Answer:The first place I would look is the published Annual Town Reports. These reports are found in the public library, or the town halls. You can also access a collection of them at the Massachusetts State Library. Generally there is a chapter for the School Committee. A break down of each school house, and the teachers resident will be listed. You will often find a teacher might be in one school house, and then moved over to a neighboring school district within the same town. If you already know what she looks like you may be able to pick her out of a school class photo. Often you can find collections of these in the local historical societies, or historical collections of the public library. Official school employment records from the 19th century may, on occasion, be found as well.

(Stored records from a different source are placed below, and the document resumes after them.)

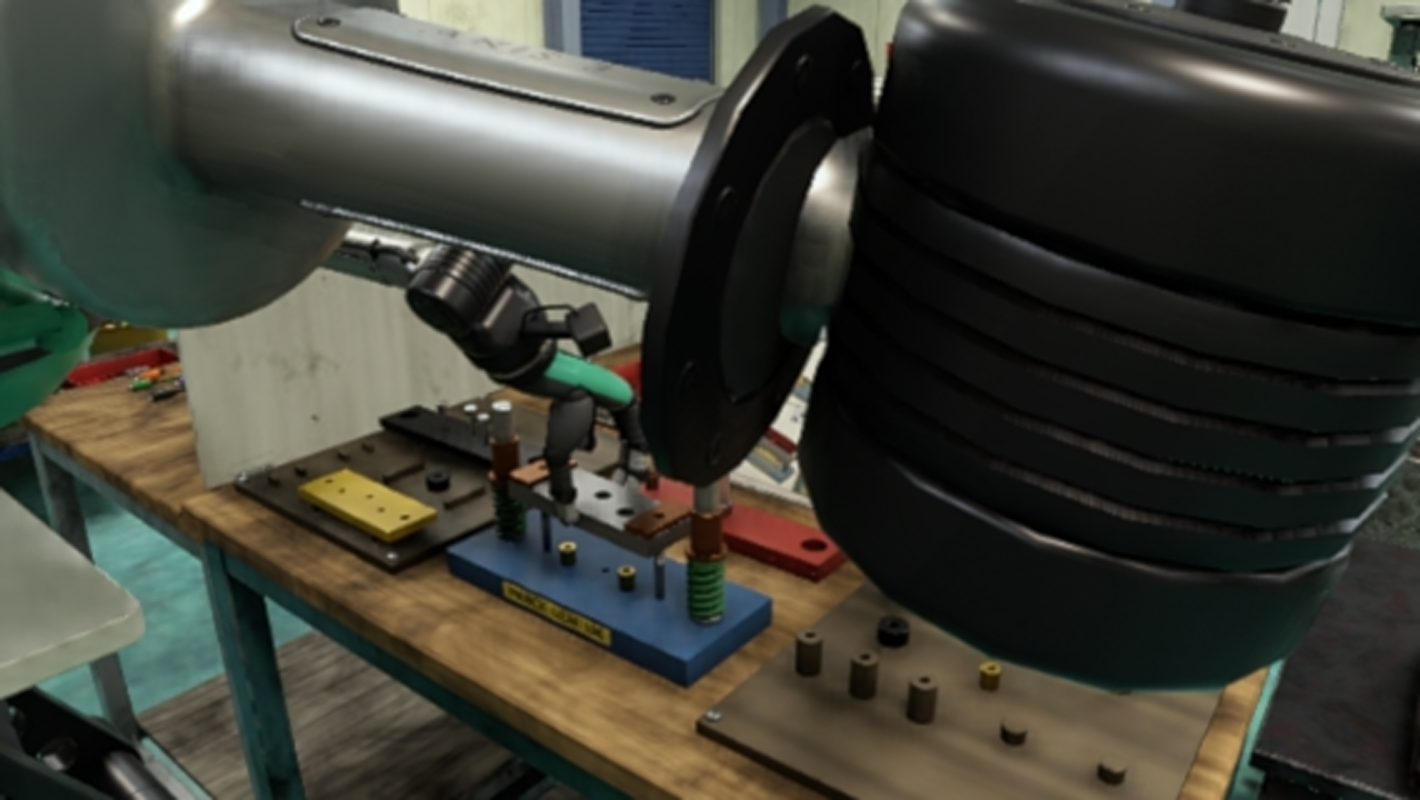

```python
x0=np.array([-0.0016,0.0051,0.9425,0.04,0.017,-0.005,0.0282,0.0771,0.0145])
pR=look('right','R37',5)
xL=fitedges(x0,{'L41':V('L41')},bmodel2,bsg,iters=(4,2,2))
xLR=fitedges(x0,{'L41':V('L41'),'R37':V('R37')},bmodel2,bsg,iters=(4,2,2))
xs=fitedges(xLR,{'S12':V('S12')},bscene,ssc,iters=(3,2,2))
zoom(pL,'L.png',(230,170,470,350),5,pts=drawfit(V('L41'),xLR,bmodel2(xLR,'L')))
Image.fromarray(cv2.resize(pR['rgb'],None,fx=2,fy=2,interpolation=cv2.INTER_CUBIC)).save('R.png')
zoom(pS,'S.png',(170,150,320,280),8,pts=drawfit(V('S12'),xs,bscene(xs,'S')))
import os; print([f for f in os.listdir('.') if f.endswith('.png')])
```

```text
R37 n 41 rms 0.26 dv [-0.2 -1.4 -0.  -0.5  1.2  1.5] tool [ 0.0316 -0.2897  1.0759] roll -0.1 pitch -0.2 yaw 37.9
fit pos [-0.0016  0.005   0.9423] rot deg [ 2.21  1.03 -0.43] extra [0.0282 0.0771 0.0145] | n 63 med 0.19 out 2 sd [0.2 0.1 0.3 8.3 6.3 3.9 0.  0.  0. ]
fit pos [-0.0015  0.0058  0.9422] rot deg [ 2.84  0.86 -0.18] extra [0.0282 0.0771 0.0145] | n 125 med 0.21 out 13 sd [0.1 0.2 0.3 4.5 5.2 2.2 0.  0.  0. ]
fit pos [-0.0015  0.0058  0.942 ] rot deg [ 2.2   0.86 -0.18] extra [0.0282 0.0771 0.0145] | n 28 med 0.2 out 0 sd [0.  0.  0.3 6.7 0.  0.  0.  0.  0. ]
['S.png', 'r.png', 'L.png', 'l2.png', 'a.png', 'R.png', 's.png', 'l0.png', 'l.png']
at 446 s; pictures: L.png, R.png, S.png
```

You may also wish to spend some time reviewing the weekly newspapers when school was in session for details about the school and it’s happenings that semester.
David Allen Lambert is the Society’s Online Genealogist. If you would like to ask him a question, contact him at email@example.com or visit his blog at http://www.davidlambertblog.com/. For more information about the Online Genealogist visit www.newenglandancestors.org/research/main/online_genealogist.asp. Please note that he will make every effort to reply to each message, but will respond on a first-come, first-served basis.
Verifying Information in Compiled Genealogies by Michael J. Leclerc
A plethora of compiled genealogies were published in America in the late-nineteenth and early-twentieth centuries as interest in American history surged after the centennial celebration. Unfortunately, these genealogies vary widely in their accuracy and comparatively few of them contain citations to sources for the information included. A great deal of misinformation was published in these works (sometimes unintentionally, sometimes on purpose). The golden rule for using these works: trust after verification!
Many scholarly journals (e.g., The American Genealogist, The New England Historical and Genealogical Register, National Genealogical Society Quarterly) have been correcting these problems for decades. Use the Periodical Source Index (PERSI) and individual indexes to find articles on your family.
NEHGS has a multivolume Book of Corrections, started in 1896, to correct mistakes and misinformation published in family genealogies. Look for citations to it in many older compiled genealogies. Many other societies may have similar compilations in their collections.
Look for newer, revised editions of family genealogies that correct misinformation. Beware that just because one volume was published later than another one does not make the information in the later one more correct. Look for works that contain detailed source citations for all information, and beware those that cite earlier works with no citation to primary sources that corroborate the information.